家畜飼育数(87年)は、牛13万頭、羊22万頭、山羊71万頭、ろば3万頭、路駝8万頭と推定され、いずれも増加傾向にあり、食肉、皮革産業などの関連工業も発展しつつある。
87年にわが国は、オマーン政府に対し総額2億米ドルの借款供与協定に調印し、水資源探査活動、特に灌概、農耕機械の近代化など農業開発に積極的な援助・協力を行っている。
オマーンの経済を支えている石油産業は、1964年に国内に初めて油田(Fahud 油田)が発見され、67年に至って商業べ一スに乗る生産が開始され、輸出されるようになった。
87年現在、石油は国内総生産(GDP)の約45%、輸出収入全体の91%以上を占めている。
国内における石油埋蔵量は、87年1月1日現在40億バレルと確認されており、21世紀初期に至るまで87年水準の生産を継統することが可能といわれている。
オマーンは、石油輸出国機構(OPEC)に加盟していないので、自国の生産量を規制されることはないが、概ねOPECの価格政策に基づいた生産を行っている。
86年におけるオマーンの石油生産は、2億430万バレル(日量559,700バレル)で、このうち1億8,750万バレルは輸出に向けられ、9億8,100万オマーン・リアル相当の外貨を獲得している。
85年の後半からマルムール、ニムールおよびサイヤーラなど新油田における生産が相次いで開始された。
86年7月、世界市場の石油価格は過去10年間で最低のレベルに暴落した。このため、OPEC加盟国は減産協定を結んだ。一方、オマーンもOPECの意向を支持して、大幅な減産計画を発表した。
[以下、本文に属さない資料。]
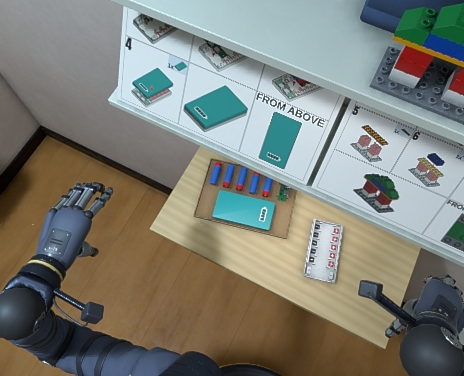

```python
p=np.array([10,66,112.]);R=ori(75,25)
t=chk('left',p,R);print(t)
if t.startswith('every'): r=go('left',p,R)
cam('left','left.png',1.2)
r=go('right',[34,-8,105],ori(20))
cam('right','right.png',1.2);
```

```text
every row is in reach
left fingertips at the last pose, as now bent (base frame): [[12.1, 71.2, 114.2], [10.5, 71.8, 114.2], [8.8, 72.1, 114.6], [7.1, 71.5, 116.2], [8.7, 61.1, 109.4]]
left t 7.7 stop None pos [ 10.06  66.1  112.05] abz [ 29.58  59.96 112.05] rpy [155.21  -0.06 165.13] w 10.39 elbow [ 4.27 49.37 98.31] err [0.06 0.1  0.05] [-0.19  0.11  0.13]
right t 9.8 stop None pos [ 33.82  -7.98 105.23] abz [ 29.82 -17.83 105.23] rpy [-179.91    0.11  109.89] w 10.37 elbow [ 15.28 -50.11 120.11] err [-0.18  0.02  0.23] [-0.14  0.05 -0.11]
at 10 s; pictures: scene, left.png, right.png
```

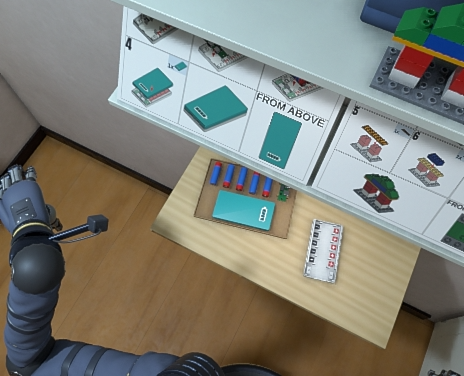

オマーンは、87年2月以降の原油生産を更に5%削減し、87年の国際石油価格を1バレルに付き18米ドルに安定させることに貢献した。
しかし、87年におけるオマーンの実際の生産量は2億1,250万バレル(日量582,200バレル)に増加したといわれ、また石油輸出も1億9,710万バレルに増大して、13億2,800万オマーン・リアル相当の外貨収入を獲得している。